Lodwick Seeks First-Ever U.S. Medal in Nordic Combined

News
By the SKI Magazine Editors
posted: 01/01/2000

Steamboat, Colo. Feb. 1, 2002 (AP by Mark Long)--Todd Lodwick didn't know exactly what was wrong with his ski jumping last summer. His takeoffs were slow, his hang times were scant, and his jumps were coming up short.

Nothing felt right.

With probably his biggest season--the one that would prepare him for the Nordic combined at the Salt Lake City Olympics--just months away, Lodwick realized he had to find a solution to his problems.

So he took some time off. No jumping. No skiing, either. He trained, as much mentally as physically, for two months before returning to the snow.

"It was a gamble, but I think it paid off,'' Lodwick says. "It gave me some motivation. I realized that I really did miss the sport of ski jumping and jumping well. I really felt like a completely different person.''

He looked like one, too. He won two World Cup events in December, making himself a serious threat to medal in an Olympic sport where no American has finished higher than eighth.

Widely considered the best athlete in U.S. Nordic combined history for much of the past decade, the 25-year-old Steamboat Springs, Colo., native has made himself even better for these Olympics.

"My confidence is as high as it can get,'' Lodwick says.

Nordic combined, which debuted at the 1924 Olympics, incorporates ski jumping with cross-country skiing.

Each jump is scored 50 percent for distance and 50 percent for form. Five judges evaluate the jump for takeoff timing, in-flight stability, style, balance and landing. The scores are added to the distance points to determine the final jumping score.

That sets up the cross-country portion, which is a pursuit start. The skier with the highest ski jumping score starts first and others follow at intervals based on the number of points they are behind the leader.

The first one to cross the finish-line wins the event.

Although Austria, Finland, Germany and Norway have dominated the sport, no American has been better than Lodwick.

"He knows how close he is to being dominant,'' says U.S. coach Tom Steitz, "and tightening his focus is what he needed to make that step up.''

Lodwick finished 13th at the Lillehammer Games in 1994 and a disappointing 20th at Nagano four years later. At both venues, jumping was Lodwick's strength and skiing his weakness.

Making his Olympic debut at 17 in Lillehammer, Lodwick jumped into fifth place. Not too bad for a teen-ager who spent much of his time fishing, stalking elk or just running through the woods with camouflage paint on his face.

But he skied poorly, finishing 43rd of 52 finishers, and dropped out of the top 10.

His expectations were much higher at Nagano, but his results went in the opposite direction. Lodwick had the 13th-best jump among the 48 starters at Nagano but again struggled on the cross-country course. He placed 28th in skiing and fell almost as far back in the final standings.
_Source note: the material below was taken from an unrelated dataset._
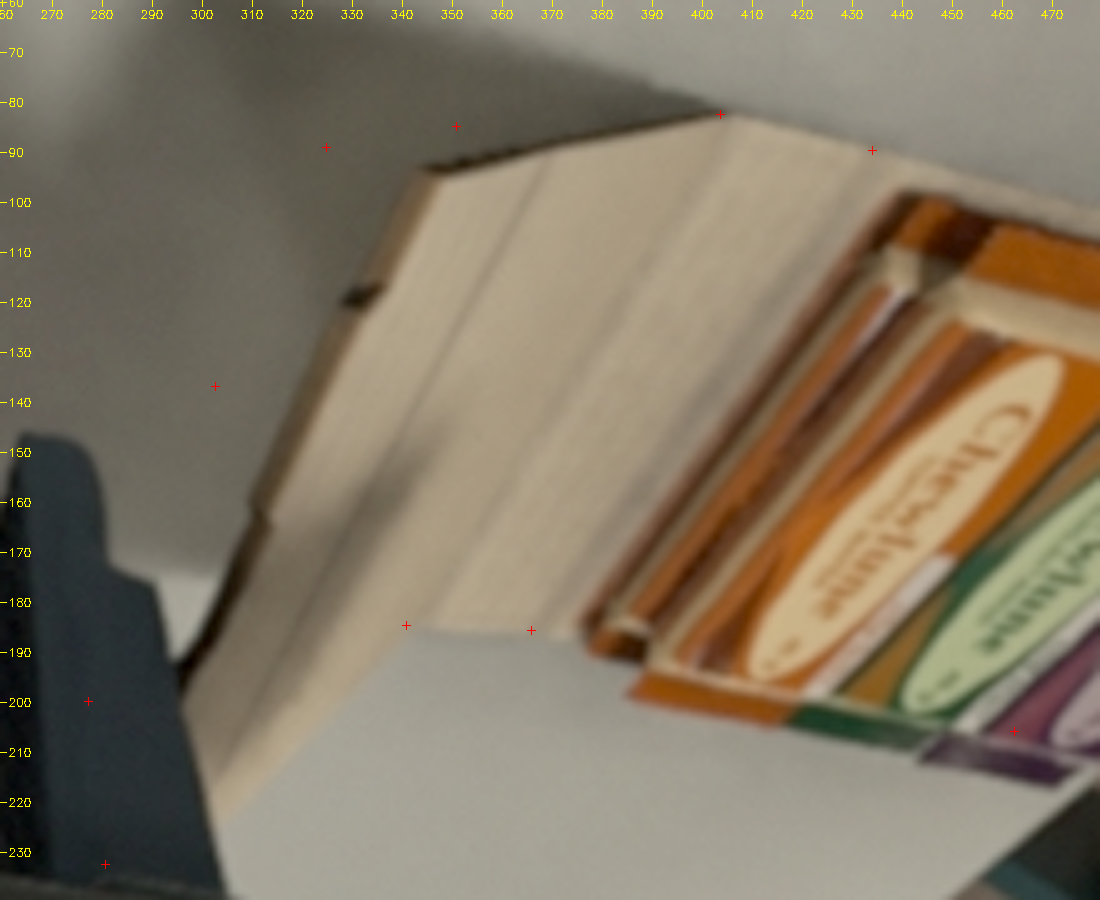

Following his disheartening finish in 1998, Lodwick committed himself to improving his skiing _ and he did. But then, inexplicably, he started to struggle on the slopes, becoming more and more erratic with his ski jumping.

Two things helped him overcome the lapse: ski jumping coach Jan-Erik Aalbu and some downtime.

Aalbu, a former ski jumper who was a Norwegian coach in the 1994 and 1998 Olympics, joined the team in 2000 and was the catalyst for Lodwick's turnaround.

The time off last summer helped, too.

"Being away from the sport, I thought about it a lot more, daydreamed what to do,'' Lodwick says.

He returned just days before the start of the World Cup and won the season's second event, at Lillehammer, in December. Two weeks later in his hometown of Steamboat Springs, he won again.

His takeoffs were smooth, his hang times were solid, and his jumps were much stronger than before.

Everything felt right.

With his form back and his head filled with confidencee, Lodwick appears ready to win a Nordic combined medal _ a feat once thought impossible for any American.

"We all had goals as young kids to have a medal around our neck,'' he says. "It's the opportunity of a lifetime. It's never out of the back of our heads. We're always thinking about it every day.''

For more information about Todd Lodwick or the Nordic Combined check out the following sites.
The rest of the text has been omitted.